On Behalf of | Feb 18, 2013 | Trust Administration |

Twin Cities readers may be familiar with the Herbalife company as much for its controversial multilevel marketing operations as for its broad claims of benefits in weight management and personal nutrition. However, to at least one attorney previously involved in trust litigation that has now spanned the course of nearly eight years, the company name may serve only as a reminder of what he once coined “the World War III of probate litigation.”

The epic trust dispute kicked off in 2005 when the ex-wife of company founder Mark Hughes and legal guardian of his son, Alexander Hughes, filed suit to remove the trustees of the Hughes Family Trust. The ex-wife accused the trustees of violating their fiduciary duties by paying themselves excessive legal and administration fees rather than managing the trust’s $400 million in assets for the benefit of the founder’s son.

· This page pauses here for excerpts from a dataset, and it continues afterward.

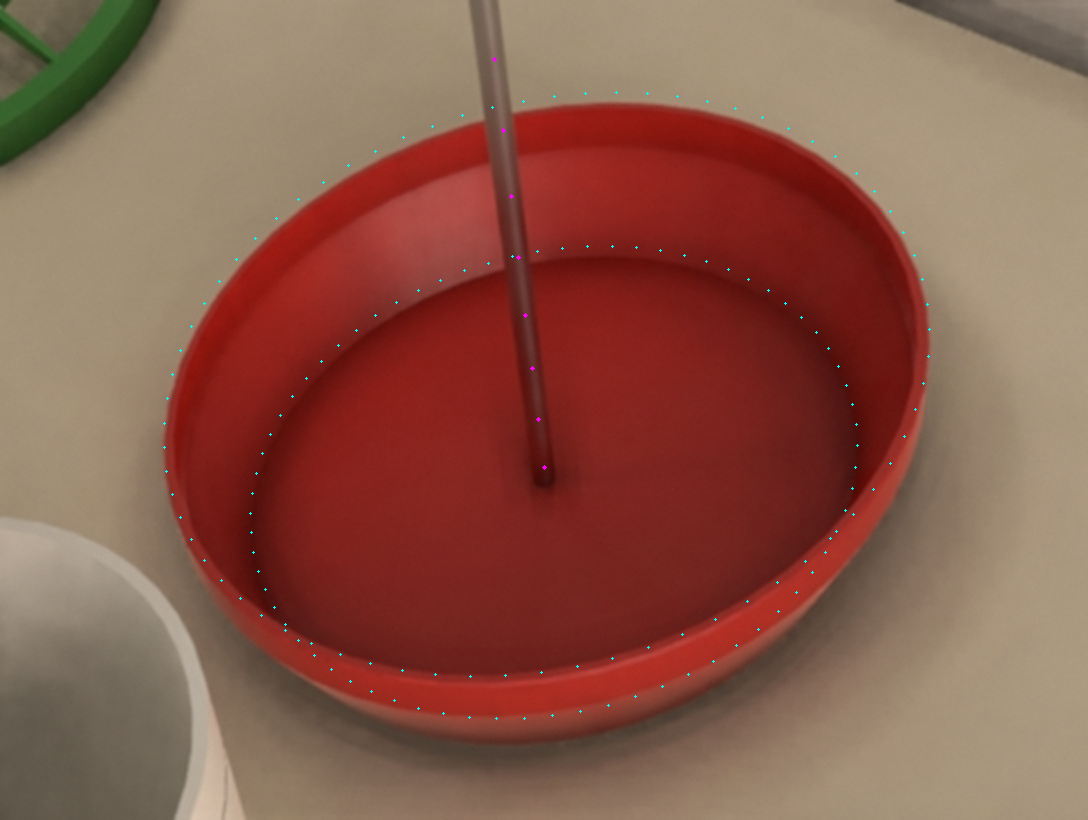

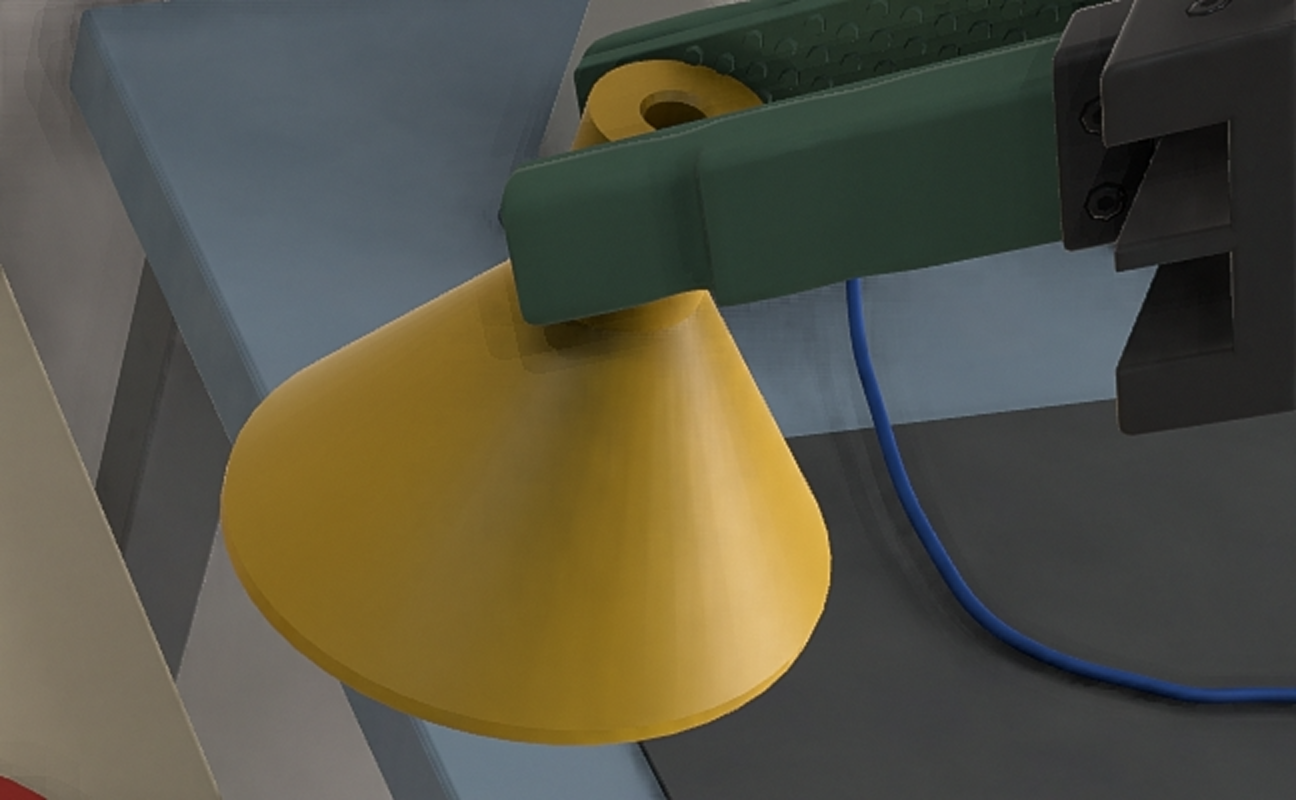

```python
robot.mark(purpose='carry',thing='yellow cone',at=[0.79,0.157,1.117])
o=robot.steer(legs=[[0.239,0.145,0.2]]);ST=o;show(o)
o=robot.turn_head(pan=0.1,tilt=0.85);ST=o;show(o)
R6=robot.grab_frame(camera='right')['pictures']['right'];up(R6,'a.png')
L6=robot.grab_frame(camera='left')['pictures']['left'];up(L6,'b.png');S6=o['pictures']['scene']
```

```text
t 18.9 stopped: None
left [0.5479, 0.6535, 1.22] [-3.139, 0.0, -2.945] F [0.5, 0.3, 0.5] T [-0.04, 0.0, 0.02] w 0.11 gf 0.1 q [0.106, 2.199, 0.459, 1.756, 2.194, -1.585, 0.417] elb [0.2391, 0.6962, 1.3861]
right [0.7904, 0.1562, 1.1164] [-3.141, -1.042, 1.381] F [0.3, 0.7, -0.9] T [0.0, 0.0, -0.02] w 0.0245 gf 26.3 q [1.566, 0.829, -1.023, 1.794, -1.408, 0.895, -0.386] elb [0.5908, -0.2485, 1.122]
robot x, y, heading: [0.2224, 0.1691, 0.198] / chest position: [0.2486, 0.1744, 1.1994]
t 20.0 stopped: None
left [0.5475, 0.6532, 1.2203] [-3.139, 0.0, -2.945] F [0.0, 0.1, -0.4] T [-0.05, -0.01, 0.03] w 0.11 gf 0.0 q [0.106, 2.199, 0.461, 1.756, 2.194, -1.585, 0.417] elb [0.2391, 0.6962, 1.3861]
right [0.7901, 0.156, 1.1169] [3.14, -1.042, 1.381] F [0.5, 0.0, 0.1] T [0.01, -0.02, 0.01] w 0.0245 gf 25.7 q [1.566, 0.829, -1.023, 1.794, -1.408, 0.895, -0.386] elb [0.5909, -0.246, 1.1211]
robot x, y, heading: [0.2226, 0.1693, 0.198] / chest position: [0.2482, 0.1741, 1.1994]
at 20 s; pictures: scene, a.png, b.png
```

The trustees, among them the young beneficiary’s grandfather, naturally insisted that they had performed admirably in the task of managing the estate’s sizable assets. They countered the allegations of fiduciary issues with assertions that the ex-wife had frustrated their efforts to meet with the boy and determine his wishes.

What began as a dispute centered primarily on a complicated tax-savings scheme that led to a loss in the wake of a $350 million claim against the estate ultimately devolved into personal warfare in which the ex-wife levied sexual harassment claims against one trustee and openly accused another of being complicit in the founder’s death.

When the founder’s son turned 18, he jumped into the fray as well. The ongoing litigation has become a slew of suits and countersuits with five different law firms headed to court to hash out claims involving more than $3 million in legal fees. In the morass of mixed claims, even the attorneys will need good attorneys to escape the fallout from this explosive probate dispute.